Workers Compensation Act 1987; whether the applicant suffered consequential conditions to his right little finger and right wrist because of an accepted injury to the index, ring and middle fingers; gaps and inconsistencies in the medical evidence; the value of contemporaneous evidence; Nguyen v Cosmopolitan Homes; Kooragang Cement Pty Ltd v Bates (Constructions) Pty Ltd; Makita (Australia) Pty Ltd v Sprowles; Held – award for the respondent for claims relating to consequential right little finger condition; found the applicant has a consequential condition of the right wrist as a result of accepted right index, ring and middle fingers; matter referred to a Medical Assessor for assessment of whole person impairment (WPI).

DETERMINATIONS MADE:

1.     The applicant suffered injury to the right ring, middle and index fingers on 31 October 2022 with resultant scarring.

2.     The applicant has a consequential condition to the right wrist resulting from injury on
31 October 2022.

3.     Award respondent with respect to the claim of a consequential condition to the right little finger.

4.     The matter is remitted to the President for referral to a Medical Assessor for assessment of whole person impairment (WPI) as follows;

Date of injury: 31 October 2022.

Method of assessment: WPI.

Body system/part: Right index finger; Right middle finger; Right ring finger; Right wrist; Scarring (Temski)

STATEMENT OF REASONS

BACKGROUND

  1. As a result of injury sustained with Crate N Packing Services Pty Ltd (the respondent),
    Mr Succar (the applicant) claims lump sum compensation for permanent impairment.  

  2. The respondent’s insurer accepts liability for injury to the right index and middle fingers with associated scarring but disputes any injury or consequential claim to the right little and ring fingers and right wrist.

  3. This resulted in an Application to Resolve a Dispute (ARD) being filed in the Personal Injury Commission (Commission).

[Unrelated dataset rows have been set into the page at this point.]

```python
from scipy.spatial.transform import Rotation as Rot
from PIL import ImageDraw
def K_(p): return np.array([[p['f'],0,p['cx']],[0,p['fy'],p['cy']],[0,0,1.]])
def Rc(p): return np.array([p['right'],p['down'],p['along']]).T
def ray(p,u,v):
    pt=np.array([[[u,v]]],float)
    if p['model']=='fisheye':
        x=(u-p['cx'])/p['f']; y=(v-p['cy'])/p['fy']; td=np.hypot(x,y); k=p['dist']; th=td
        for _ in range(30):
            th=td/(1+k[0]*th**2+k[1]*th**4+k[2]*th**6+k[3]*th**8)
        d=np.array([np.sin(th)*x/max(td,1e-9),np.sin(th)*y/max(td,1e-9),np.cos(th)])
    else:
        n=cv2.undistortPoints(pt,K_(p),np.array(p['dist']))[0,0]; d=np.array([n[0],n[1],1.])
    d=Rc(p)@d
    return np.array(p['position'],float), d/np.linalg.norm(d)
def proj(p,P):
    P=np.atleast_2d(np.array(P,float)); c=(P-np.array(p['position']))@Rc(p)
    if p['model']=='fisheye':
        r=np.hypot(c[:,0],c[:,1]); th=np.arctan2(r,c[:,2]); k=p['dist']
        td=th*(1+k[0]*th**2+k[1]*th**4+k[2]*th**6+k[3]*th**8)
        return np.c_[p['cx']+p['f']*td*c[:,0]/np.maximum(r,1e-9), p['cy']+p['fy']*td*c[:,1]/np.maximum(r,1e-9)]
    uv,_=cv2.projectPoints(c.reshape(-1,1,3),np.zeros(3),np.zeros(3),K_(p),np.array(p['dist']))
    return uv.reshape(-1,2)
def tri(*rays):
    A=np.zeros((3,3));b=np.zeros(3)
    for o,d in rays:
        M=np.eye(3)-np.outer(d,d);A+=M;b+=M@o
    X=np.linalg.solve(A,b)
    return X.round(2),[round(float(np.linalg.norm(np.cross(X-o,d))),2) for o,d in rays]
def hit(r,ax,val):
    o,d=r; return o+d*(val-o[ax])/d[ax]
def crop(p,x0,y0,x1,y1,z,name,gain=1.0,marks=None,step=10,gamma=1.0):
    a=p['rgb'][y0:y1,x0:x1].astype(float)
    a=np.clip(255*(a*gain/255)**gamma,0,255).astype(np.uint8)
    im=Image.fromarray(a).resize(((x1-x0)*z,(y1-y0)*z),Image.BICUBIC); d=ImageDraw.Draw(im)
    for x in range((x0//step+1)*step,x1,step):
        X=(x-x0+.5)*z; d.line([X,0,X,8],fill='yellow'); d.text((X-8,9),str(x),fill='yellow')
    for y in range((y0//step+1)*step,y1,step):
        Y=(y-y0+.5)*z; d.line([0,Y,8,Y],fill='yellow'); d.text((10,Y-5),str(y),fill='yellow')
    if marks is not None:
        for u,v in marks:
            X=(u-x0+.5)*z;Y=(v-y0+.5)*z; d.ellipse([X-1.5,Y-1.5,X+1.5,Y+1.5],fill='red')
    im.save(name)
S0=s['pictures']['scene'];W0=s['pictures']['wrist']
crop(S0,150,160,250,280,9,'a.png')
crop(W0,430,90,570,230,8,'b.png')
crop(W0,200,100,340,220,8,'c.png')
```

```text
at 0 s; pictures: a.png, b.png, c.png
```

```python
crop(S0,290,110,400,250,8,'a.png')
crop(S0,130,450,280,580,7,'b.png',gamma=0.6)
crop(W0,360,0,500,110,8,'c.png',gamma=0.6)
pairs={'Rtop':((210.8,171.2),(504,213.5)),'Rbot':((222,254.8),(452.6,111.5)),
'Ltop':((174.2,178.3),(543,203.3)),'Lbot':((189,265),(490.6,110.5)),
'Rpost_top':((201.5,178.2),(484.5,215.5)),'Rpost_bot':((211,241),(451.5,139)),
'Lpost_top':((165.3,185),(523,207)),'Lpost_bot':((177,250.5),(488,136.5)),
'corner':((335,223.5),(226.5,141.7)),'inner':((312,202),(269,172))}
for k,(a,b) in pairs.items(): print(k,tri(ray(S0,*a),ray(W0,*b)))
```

The matter underwent the usual case management pathway ultimately proceeding to arbitration where Mr Perry of Counsel instructed by Ms Nehme represented the applicant. Mr Stiles of Counsel instructed by Mr Wares represented the respondent. Mr Ye was the insurer’s representative.

  4. The issue for determination is:

    (a)    did the applicant sustain an injury/consequential condition to the right ring and little fingers and right wrist.

  5. The evidence before the Commission was limited to the ARD and the Reply and their annexures.

  6. The parties agreed subject to findings, the matter was to be remitted to the President for referral to a medical assessor.

PRELIMINARY COMMENTS

  1. After notification of conciliation impasse and prior to arbitration, Mr Perry invited me to inspect the applicant’s right hand. Following consent of the respondent, I indicated that I would view the hand subject to the following caveats: I am not medically qualified, my observations would not influence any findings, carry weight or be applied in the overall discernment of the matter. On acceptance of those caveats, the applicant approached and placed his right hand on the table. I observed it could not be laid flat and he could not flex the wrist. The hand and the digits appeared swollen when compared to the uninjured left side.

Applicant’s position

  1. In his statement dated 21 October 2024[1] the applicant confirms he is right hand dominant and was employed as a labourer and general hand predominantly involved in the construction of wooden pallets.

    [1] Folio 2 ARD

  2. He describes the injury on 31 October 2022 when his colleague accidently discharged the nail gun firing two 100ml (sic) into his right hand, penetrating the index and middle fingers and superficially wounding the right finger stating:

    “I felt instant severe pain in all of my fingers most particularly the index and middle fingers. I screamed in pain and wrenched my right arm from where it was when Glenn discharged the nail gun. It was an involuntary and violent movement of my right arm and in particular my right wrist.”[2]

    [2] Paragraph 12 folio 2 ARD

  3. His statement records the impact on activities of daily living and psychological sequelae. He records the surgery by Dr Bradshaw at Fairfield Hospital, review by specialists, Dr Yee and Dr Yeoh, fortnightly hand therapy sessions and ongoing review by his general practitioners including Dr Maroun and Dr Mulkeen in additional to psychological intervention.

  4. The admission notes of Campbelltown Hospital dated 31 October 2022[3] confirm he presented with (unedited):

    “Thank you for the ongoing care of Mr Michael Succar, 22 years, who presented with injury to the right index, middle and ring fingers at work. His examination revealed laceration over the right index finger and swelling over the three fingers with limited flexion. His x-ray showed no significant fractures.”

    [3] Folio 30 ARD

  5. The treatment records of Dr Yee, Dr Yeoh and radiological reports predominantly refer to investigation and treatment of the right index and middle finger and refer to continued restricted use of the right hand due to pain which was a barrier to progress.[4]

    [4] Folio 85 ARD

  6. The extensive notes of the hand therapist predominantly refer to treatment in the right middle and index fingers.

  7. The initial certificate of capacity issued Dr Thilini Hewage on 31/11/2022[5] (sic) at the Emergency Department of the Campbelltown Hospital[6] stated (unedited):

    “needed suturing of right index finger laceration

    Soft issue injuries to the right, middle and ring finger of the right hand

    Planned to follow up at hand clinic Fairfield Hospital 01/11/2022.”

    [5] Folio 150-151 ARD

    [6] Folio 149 ARD

  8. Ongoing certificates of capacity[7] issued by Dr Mulkeen refer to injury to the left middle finger with partial flexor tendon injury. This is clearly incorrect as the injury was to the right hand.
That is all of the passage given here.